Рядом с Алей (Федерольф-Шкодина) - страница 25

Репутацию честного человека Зубариха заработала почти сразу же, получив в стирку ворох грязного белья и заношенных до блеска брюк. В кармане одних она обнаружила перевязанную пачку крупных купюр. В хате никого не было, и, перестирав белье, она заставила первого пришедшего пересчитать деньги и расписаться в получении и тем заслужила полное доверие всех и разрешение пользоваться в их отсутствие ездовыми собаками и инвентарем. Время было зимнее, и бабка повалила и свезла на собаках достаточное количество стволов, чтобы построить хатенку, и даже ухитрилась, набрав по поселку кирпичей и обломков, сложить подобие печки. Но сложить ее с внутренними ходами не сумела, и топилась печь навылет, обогревая хатенку только во время топки и промерзая к утру.

Как и когда попала Зубариха в Туруханск, где она снова своими руками построила за один сезон избенку, которая также топилась навылет, мы не знали, но избенку она эту продала каким-то приезжим и построила третью по счету избу, с просторными сенями, тремя оконцами, тесовой крышей и завалинкой. Печника не было, и снова, уже из хорошего кирпича, бабка сложила печь, которая обогревала только во время топки.
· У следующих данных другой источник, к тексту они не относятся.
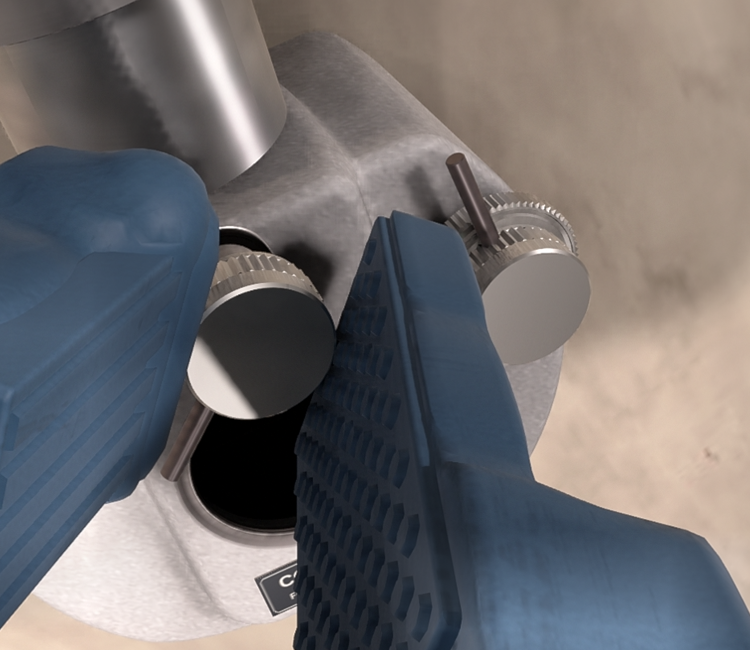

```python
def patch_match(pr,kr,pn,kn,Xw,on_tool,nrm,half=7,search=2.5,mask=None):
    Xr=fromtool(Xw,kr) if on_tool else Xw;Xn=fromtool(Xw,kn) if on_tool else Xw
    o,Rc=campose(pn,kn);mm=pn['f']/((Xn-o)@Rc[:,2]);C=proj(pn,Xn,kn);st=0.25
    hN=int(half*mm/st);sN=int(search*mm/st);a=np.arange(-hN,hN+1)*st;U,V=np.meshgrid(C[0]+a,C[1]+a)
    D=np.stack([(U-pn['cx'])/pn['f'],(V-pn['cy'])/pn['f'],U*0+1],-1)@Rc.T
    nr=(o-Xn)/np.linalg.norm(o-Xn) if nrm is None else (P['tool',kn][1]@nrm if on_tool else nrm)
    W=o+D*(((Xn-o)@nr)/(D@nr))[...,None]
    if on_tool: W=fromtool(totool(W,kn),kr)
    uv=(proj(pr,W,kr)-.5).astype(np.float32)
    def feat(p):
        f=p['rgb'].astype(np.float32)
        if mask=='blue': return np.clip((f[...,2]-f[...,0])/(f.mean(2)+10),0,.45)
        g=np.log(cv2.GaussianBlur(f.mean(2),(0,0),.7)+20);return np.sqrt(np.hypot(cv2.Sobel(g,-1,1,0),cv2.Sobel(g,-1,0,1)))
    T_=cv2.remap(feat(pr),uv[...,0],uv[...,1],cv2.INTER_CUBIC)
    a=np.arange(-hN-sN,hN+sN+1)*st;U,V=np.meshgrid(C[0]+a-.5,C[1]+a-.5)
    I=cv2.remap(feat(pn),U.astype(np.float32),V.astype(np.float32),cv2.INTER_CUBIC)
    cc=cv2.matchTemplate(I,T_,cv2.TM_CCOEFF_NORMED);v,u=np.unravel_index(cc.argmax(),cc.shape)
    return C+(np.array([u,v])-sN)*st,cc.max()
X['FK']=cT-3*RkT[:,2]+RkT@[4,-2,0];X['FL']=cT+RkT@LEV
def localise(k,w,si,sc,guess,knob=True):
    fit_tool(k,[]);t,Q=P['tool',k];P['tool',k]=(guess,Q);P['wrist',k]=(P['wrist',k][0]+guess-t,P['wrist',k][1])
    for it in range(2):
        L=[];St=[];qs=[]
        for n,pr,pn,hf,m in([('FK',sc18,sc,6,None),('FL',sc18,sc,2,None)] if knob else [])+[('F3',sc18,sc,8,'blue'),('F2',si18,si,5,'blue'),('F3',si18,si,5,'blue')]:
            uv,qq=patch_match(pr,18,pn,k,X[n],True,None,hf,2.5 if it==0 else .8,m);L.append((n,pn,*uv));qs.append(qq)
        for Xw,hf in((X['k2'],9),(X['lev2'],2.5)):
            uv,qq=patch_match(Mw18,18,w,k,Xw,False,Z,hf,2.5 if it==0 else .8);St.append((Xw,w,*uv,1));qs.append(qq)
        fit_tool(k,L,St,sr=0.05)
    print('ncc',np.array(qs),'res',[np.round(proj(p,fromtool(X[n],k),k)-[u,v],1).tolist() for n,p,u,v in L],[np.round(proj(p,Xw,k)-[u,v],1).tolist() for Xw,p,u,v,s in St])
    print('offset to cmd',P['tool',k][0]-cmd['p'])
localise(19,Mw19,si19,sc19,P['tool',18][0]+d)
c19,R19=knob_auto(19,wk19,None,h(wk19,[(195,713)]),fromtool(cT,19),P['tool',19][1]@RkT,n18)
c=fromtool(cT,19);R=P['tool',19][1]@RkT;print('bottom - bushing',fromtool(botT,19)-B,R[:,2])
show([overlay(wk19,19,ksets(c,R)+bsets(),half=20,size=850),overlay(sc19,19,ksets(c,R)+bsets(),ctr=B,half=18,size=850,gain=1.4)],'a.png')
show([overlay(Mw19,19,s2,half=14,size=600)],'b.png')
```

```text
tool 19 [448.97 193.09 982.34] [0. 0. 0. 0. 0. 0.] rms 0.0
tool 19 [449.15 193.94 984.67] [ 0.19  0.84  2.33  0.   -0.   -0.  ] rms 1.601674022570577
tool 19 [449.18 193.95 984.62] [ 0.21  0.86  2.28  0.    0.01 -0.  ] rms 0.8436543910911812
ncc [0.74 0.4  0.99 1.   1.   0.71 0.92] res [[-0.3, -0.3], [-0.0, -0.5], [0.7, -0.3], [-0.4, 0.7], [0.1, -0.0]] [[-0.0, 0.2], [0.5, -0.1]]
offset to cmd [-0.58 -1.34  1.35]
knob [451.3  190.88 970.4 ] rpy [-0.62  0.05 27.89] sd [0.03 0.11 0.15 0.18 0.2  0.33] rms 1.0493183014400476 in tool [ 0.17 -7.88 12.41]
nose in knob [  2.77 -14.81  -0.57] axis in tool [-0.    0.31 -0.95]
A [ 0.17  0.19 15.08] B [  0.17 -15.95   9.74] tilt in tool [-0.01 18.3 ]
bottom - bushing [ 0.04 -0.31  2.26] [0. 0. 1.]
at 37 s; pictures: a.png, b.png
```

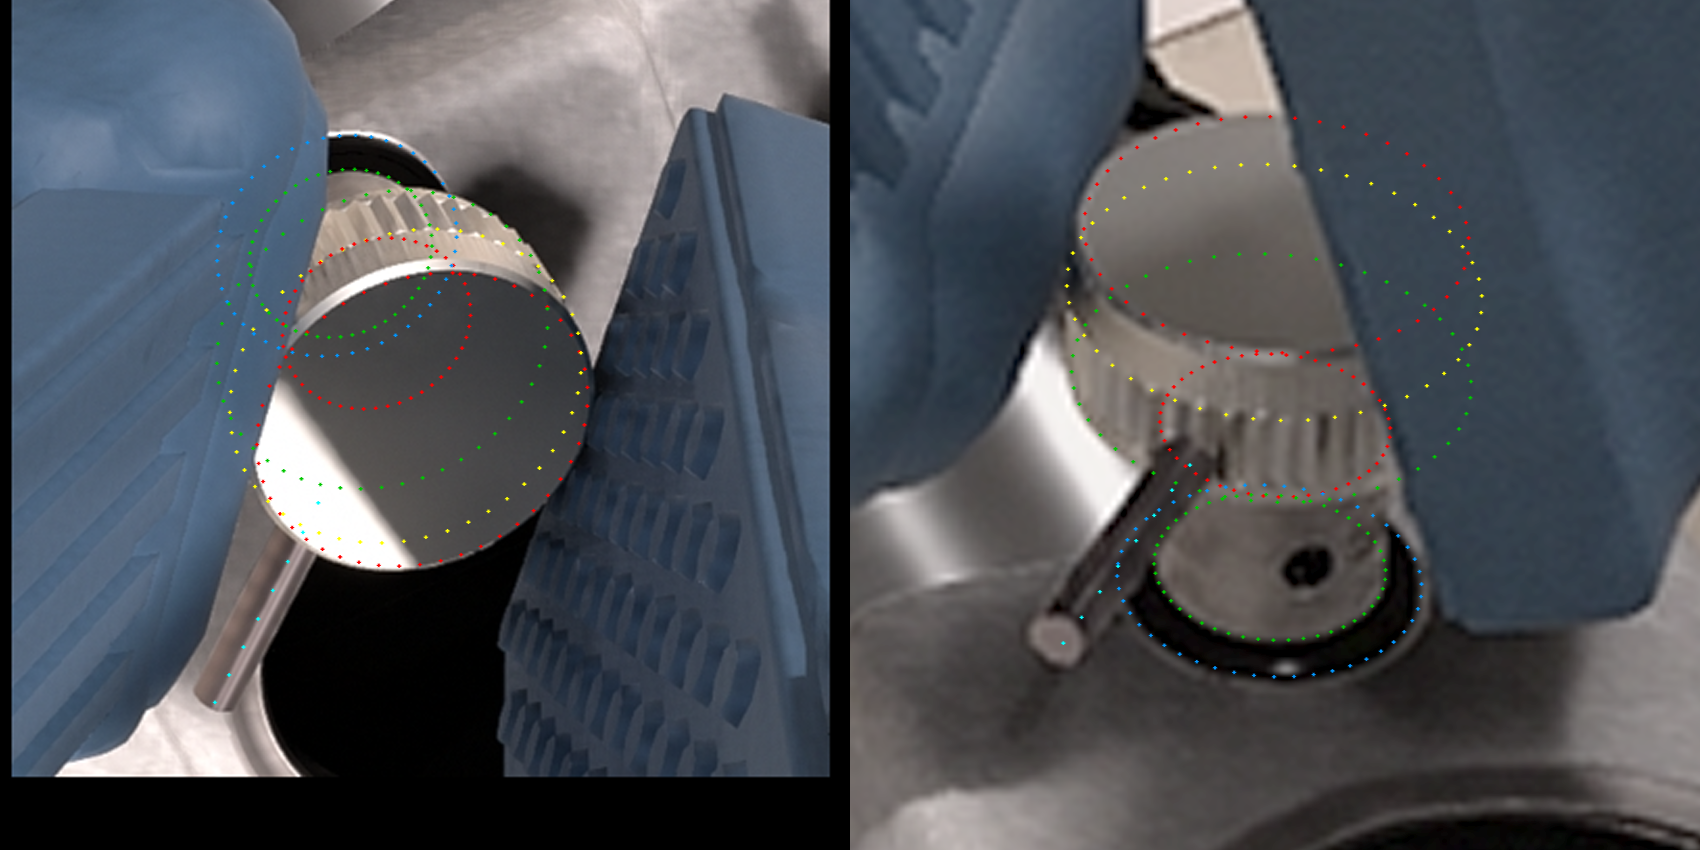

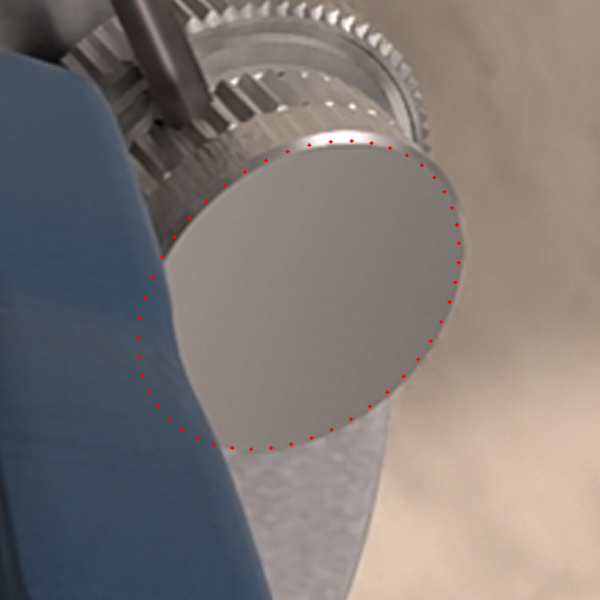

И вот в эту-то избу бабка пустила нас жить по приезде.

Наше устройство у Зубарихи объяснялось тем, что бабка сама была ссыльной, а хатенка была за пределами границы самого Туруханска, в так называемом «рабочем поселке», где все было много проще.

В доме тепло было только рядом с топящейся печью, у которой мы пристроили топчан для Али с тощим сенным матрасом. Я устроилась недалеко от дверей у стены, которая за ночь покрывалась изморозью, и, бывало, к утру волосы примерзали к стене. Семья старухи, дочь с мужем и пятью детьми, жила неподалеку, а у старухи в избе жил внук Генка – прелестный мальчик шести лет, совершенно неразвитой, но простодушный и веселый. В сильные морозы в избу пускали ездовую собаку Розу.

Зубариха приняла нас жить явно по причине моей работы в столовой, где, по ее расчетам, я должна была подворовывать, собирать куски и приносить их домой. Аля со старухой очень скоро нашла общий язык, о чем-то рассказывала ей, сидя за самоваром. Чай пили по-северному, по-рыбацки – без сахара. Просто хлебали кипяток, заедая его черными сухарями или хлебом с соленой тюлькой.

Когда мы обе бывали дома и было не очень холодно, ходили гулять по поселку, присматривались к лицам, прислушивались к местному говору. Прогулка заканчивалась на крутом берегу Енисея уже за околицей. Там мы не боялись быть услышанными, и Аля рассказывала о матери, об отце, о его работе, о своей юности во Франции, а затем о своей жизни в Москве у тети Лили, которая всячески ее поддерживала и в дальнейшем писала (не боясь!) длинные письма и присылала бумагу, книги и теплые вещи.